For mouse heart tissues, formalin-fixed paraffin-embedded hearts were sectioned at 4 µm in at least 10 different levels >70 µm apart. Sections were de-paraffinized and rehydrated. Antigen retrieval was performed in boiling 0.1 M sodium citrate buffer at pH 6.0 for 20 min. Samples were permeabilized in 0.5% Triton X-100 for 10 min and blocked in 10% goat serum (Abcam) for 1 h. Primary antibodies were diluted in 2% bovine serum albumin (BSA, Roche) and added overnight at 4 °C. The primary antibodies used were the following: sarcomeric α-actinin (Invitrogen MA1-22863; 1:200), cardiac troponin I (Abcam ab47003; 1:250), GFP (Abcam ab6556; 1:2,000), γH2AX (Sigma 05-636; 1:400), BrdU (Abcam ab6326; 1:250), and mCherry (Abcam ab167453; 1:400). BrdU staining was performed as previously described31. EdU staining was performed with the Click-iT EdU Alexa Fluor 594 Imaging Kit (Invitrogen C10339) before nuclear staining with Hoechst 33342 (Invitrogen H3570). Single images and scans were obtained using a Nikon Ti microscope and analyzed using the NIS Elements 6.9.0 software.

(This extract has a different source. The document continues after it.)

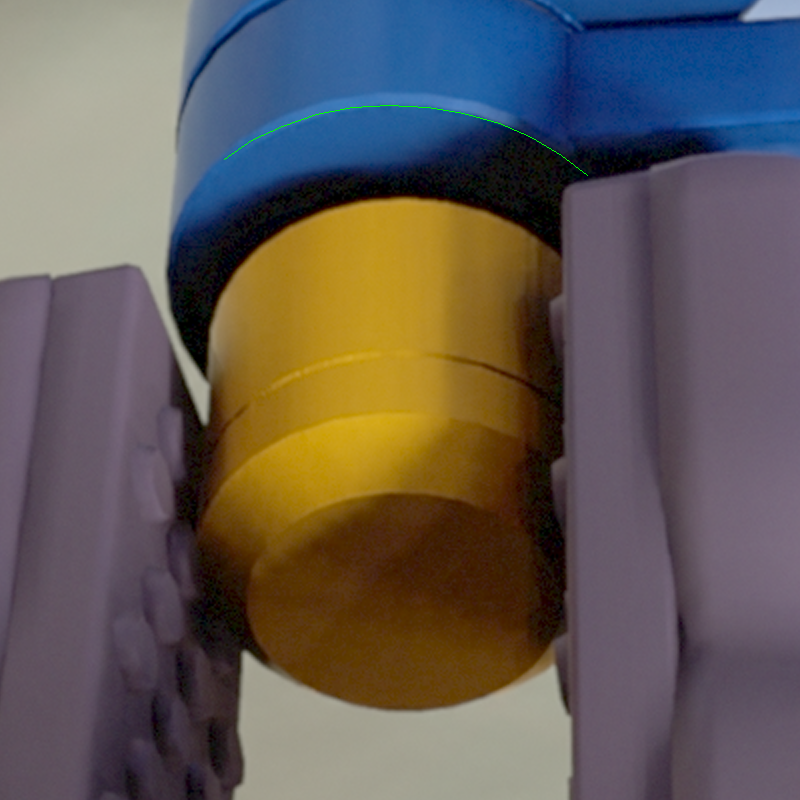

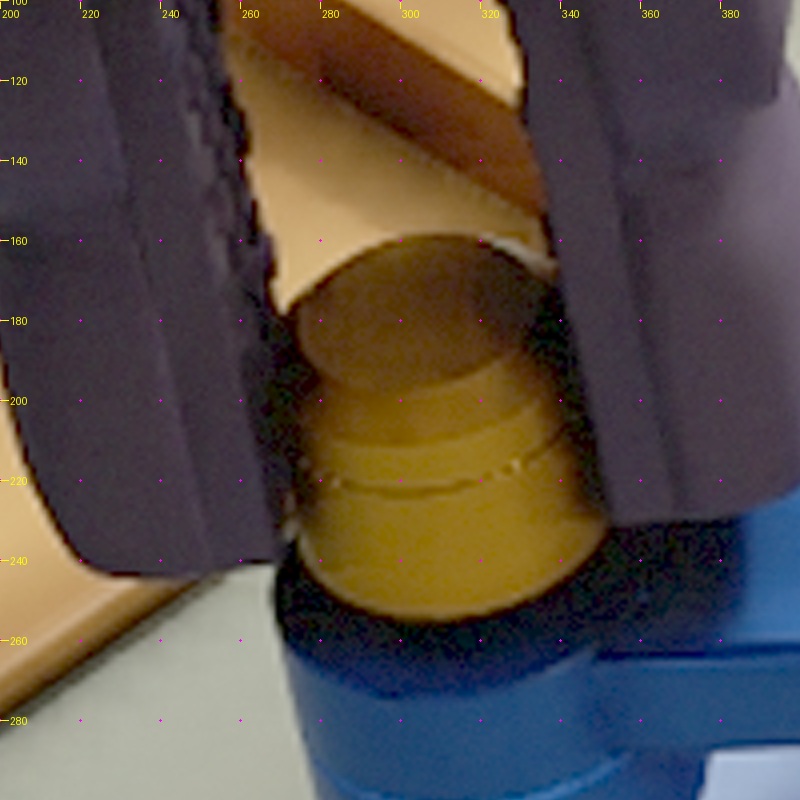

In the case of EdU and BrdU quantification, random single images were acquired throughout the ventricle. Wheat germ agglutinin (Invitrogen W32466) was added to help with CM nuclei identification, and approximately 500 CM nuclei per animal were considered.

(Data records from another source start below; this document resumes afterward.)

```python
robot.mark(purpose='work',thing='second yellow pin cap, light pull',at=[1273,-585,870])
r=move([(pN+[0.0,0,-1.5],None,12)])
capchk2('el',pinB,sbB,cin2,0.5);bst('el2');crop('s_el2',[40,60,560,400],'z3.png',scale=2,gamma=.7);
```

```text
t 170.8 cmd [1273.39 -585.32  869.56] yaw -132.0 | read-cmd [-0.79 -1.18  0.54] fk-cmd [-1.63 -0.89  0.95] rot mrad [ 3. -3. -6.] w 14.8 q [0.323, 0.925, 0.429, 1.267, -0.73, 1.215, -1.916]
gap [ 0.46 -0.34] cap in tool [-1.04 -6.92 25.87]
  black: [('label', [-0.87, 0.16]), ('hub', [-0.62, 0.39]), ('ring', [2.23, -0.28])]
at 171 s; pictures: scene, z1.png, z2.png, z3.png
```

For GFP quantification, large image scans from at least four levels were considered (whole ventricle in case of intraperitoneal or intravenous injection, injected area in case of intramyocardial injection). GFP and α-actinin areas were measured by thresholding the images using the Fiji 1.54f (ImageJ) imaging software and expressed as percentages. For the myocardial infarction study, the number of GFP-positive CMs in four consecutive levels was quantified.
CM nucleation analysis
Hearts were perfused with 1% PFA and fixed in 4% PFA for at least 2 days. The infarct border zone of the left ventricle was processed as in ref. 70. In brief, after overnight incubation in 50% KOH and a wash in PBS 10×, the tissue was gently crushed and vortexed to release the cells, which were pelleted with 1,500 g centrifugation and washed two additional washes in 4% FBS in PBS. After permeabilization with 0.5% Triton X-100, anti-GFP (Sigma SAB1305545; 1:100) and anti-connexin 43 (Abcam ab11370; 1:500) were used in 2% BSA for 2 h. After a wash in 4% FBS, the cells were incubated with secondary antibodies (Invitrogen A31571 and A21207) for 1 h in PBS. Cells were then plated with Hoechst (Invitrogen H3570; 1:5,000) and imaged with Operetta CLS high-content screening microscope (Perkin Elmer) with a Zeiss ×20 objective (NA = 0.4) at 6 different planes 5 µm apart. Only intact CMs were considered for the number of nuclei analysis. Non-CM nuclei were excluded based on Z position and size. GFP is present also in the nuclei of a positive CM.
Animals
All animal procedures were carried out in accordance with Italian and European laws and policies (Directive 2010/63/EU of the European Parliament and of the Council of 22 September 2010 on the Protection of Animals Used for Scientific Purposes) with the approval of ICGEB Animal Welfare Board and the Italian Minister of Health. CD1 mice (Envigo) and Z/EG mice27 (The Jackson Laboratory 003920) were housed in the ICGEB Animal Facility in individually ventilated cages under controlled environmental conditions (12 h of light/dark cycle, at approximately 21 °C and humidity 55 ± 10%). The mice were provided with standard laboratory food and water ad libitum.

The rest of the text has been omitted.